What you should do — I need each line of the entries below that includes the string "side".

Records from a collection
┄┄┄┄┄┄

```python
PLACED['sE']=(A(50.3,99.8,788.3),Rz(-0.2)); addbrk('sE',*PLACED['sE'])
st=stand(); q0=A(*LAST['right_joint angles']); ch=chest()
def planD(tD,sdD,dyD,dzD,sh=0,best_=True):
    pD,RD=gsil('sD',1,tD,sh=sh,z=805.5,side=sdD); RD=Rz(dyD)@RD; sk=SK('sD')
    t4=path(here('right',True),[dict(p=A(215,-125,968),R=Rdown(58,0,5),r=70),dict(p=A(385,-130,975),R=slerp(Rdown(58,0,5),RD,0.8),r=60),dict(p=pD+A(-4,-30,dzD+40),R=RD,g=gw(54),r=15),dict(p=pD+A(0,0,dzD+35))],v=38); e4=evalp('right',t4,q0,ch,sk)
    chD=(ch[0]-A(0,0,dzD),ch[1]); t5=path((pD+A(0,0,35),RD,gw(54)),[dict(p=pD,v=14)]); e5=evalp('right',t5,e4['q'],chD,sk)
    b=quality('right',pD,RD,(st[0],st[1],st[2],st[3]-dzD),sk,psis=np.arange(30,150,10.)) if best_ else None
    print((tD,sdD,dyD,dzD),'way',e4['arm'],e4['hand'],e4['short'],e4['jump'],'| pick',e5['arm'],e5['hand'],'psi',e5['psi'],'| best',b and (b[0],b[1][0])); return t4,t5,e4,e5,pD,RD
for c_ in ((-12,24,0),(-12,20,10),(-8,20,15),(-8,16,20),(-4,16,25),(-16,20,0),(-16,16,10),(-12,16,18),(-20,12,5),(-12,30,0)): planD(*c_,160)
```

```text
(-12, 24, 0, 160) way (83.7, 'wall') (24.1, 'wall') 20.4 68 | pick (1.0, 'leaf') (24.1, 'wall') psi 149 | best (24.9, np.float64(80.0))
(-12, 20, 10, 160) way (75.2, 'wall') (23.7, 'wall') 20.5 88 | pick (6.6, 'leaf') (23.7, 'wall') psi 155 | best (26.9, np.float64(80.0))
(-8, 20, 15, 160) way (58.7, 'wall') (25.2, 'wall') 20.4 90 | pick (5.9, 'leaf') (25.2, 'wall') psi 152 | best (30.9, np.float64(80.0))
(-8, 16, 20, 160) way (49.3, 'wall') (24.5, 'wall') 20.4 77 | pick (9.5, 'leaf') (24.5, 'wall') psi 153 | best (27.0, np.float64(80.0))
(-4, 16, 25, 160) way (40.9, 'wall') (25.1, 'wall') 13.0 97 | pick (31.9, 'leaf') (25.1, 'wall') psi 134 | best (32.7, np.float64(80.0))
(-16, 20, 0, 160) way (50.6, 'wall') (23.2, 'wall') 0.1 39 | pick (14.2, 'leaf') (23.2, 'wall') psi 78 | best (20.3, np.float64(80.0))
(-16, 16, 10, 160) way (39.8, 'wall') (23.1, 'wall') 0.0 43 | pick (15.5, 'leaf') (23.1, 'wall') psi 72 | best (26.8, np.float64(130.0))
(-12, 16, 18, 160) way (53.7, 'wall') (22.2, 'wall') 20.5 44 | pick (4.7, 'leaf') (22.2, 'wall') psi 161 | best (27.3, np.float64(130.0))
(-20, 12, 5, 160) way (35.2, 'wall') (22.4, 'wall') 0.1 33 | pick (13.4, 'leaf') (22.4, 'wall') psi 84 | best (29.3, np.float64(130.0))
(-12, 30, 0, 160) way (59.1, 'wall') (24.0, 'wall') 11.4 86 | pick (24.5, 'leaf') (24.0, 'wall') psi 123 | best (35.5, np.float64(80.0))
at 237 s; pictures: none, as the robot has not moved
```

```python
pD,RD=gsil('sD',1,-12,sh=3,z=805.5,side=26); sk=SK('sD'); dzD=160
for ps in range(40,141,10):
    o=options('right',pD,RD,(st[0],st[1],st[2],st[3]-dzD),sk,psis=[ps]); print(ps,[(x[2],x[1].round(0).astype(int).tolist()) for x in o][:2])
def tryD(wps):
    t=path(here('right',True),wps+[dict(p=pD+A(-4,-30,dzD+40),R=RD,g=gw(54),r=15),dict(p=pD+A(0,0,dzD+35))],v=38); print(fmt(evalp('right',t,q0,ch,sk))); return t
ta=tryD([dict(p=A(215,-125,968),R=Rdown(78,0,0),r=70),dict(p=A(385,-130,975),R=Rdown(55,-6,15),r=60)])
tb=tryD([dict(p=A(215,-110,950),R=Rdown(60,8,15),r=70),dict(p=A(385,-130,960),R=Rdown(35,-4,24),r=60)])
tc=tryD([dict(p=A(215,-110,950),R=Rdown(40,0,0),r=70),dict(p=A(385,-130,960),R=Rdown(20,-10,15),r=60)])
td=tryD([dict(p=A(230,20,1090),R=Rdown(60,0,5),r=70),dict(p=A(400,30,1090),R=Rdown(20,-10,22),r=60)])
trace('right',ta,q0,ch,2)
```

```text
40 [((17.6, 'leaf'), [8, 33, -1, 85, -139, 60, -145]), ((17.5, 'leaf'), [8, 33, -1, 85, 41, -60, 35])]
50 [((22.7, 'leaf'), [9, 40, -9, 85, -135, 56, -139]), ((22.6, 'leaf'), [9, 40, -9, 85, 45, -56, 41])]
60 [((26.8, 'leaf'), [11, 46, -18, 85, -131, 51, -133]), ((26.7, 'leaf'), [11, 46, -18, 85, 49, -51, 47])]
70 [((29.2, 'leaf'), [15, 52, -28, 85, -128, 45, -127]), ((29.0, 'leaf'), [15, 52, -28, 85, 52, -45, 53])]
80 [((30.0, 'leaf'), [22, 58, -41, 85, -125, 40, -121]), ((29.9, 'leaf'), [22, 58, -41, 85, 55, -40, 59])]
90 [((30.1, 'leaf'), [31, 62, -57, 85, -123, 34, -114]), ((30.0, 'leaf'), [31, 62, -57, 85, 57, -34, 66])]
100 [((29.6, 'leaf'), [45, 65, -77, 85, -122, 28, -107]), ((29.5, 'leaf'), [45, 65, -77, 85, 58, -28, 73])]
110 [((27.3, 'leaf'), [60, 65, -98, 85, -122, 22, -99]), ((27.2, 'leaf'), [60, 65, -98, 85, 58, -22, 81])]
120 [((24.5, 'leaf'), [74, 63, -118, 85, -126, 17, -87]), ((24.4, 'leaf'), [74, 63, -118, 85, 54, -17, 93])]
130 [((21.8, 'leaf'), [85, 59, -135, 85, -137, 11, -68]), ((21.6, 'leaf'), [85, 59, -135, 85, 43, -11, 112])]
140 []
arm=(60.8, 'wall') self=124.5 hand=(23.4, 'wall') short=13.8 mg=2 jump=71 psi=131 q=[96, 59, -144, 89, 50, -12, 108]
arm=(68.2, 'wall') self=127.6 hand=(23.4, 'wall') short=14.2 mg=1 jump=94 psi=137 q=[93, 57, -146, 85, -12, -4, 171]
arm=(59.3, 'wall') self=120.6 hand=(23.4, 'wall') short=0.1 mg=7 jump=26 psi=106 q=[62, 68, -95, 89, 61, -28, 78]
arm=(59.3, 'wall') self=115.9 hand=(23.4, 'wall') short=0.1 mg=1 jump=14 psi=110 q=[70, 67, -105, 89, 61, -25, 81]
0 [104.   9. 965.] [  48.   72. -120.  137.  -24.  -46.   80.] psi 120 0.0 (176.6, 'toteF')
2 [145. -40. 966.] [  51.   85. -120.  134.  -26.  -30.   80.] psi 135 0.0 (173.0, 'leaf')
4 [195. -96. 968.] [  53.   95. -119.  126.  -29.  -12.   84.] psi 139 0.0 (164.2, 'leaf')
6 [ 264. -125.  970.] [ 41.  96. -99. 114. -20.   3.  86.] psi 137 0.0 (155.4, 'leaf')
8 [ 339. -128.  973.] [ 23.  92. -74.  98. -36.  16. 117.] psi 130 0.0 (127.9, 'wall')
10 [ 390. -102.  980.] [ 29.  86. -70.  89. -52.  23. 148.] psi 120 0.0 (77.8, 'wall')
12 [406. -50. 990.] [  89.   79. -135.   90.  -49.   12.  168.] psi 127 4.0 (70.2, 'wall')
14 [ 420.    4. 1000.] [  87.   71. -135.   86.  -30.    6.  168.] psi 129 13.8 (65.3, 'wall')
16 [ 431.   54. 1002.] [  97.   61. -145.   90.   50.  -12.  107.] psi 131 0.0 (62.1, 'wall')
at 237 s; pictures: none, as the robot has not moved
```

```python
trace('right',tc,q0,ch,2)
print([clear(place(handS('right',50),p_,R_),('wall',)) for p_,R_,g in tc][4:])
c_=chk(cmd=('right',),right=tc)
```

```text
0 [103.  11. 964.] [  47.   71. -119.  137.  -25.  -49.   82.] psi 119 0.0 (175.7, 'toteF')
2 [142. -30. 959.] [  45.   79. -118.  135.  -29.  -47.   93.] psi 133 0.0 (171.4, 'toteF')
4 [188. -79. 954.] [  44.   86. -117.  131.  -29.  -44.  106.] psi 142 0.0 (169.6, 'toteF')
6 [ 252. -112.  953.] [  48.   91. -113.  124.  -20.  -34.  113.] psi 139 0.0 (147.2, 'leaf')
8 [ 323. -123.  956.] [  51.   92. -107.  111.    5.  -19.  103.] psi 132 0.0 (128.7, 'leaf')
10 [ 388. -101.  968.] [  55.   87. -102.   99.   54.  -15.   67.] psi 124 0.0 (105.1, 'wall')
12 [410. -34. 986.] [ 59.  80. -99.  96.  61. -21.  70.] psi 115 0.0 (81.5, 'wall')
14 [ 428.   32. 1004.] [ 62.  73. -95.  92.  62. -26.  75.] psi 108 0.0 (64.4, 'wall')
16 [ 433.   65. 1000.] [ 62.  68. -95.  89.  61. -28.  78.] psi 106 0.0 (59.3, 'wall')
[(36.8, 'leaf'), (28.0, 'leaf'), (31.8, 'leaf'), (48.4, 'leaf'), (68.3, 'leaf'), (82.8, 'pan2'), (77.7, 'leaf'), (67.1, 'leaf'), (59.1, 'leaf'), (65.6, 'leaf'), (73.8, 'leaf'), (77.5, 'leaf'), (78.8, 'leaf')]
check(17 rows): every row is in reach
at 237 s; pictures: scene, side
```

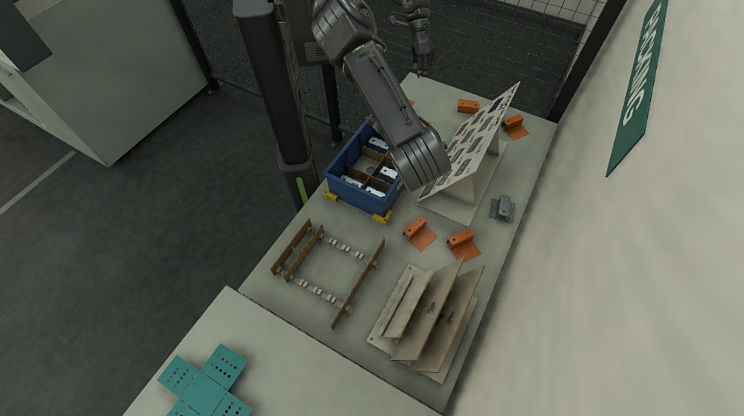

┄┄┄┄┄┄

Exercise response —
    pD,RD=gsil('sD',1,tD,sh=sh,z=805.5,side=sdD); RD=Rz(dyD)@RD; sk=SK('sD')
pD,RD=gsil('sD',1,-12,sh=3,z=805.5,side=26); sk=SK('sD'); dzD=160
at 237 s; pictures: scene, side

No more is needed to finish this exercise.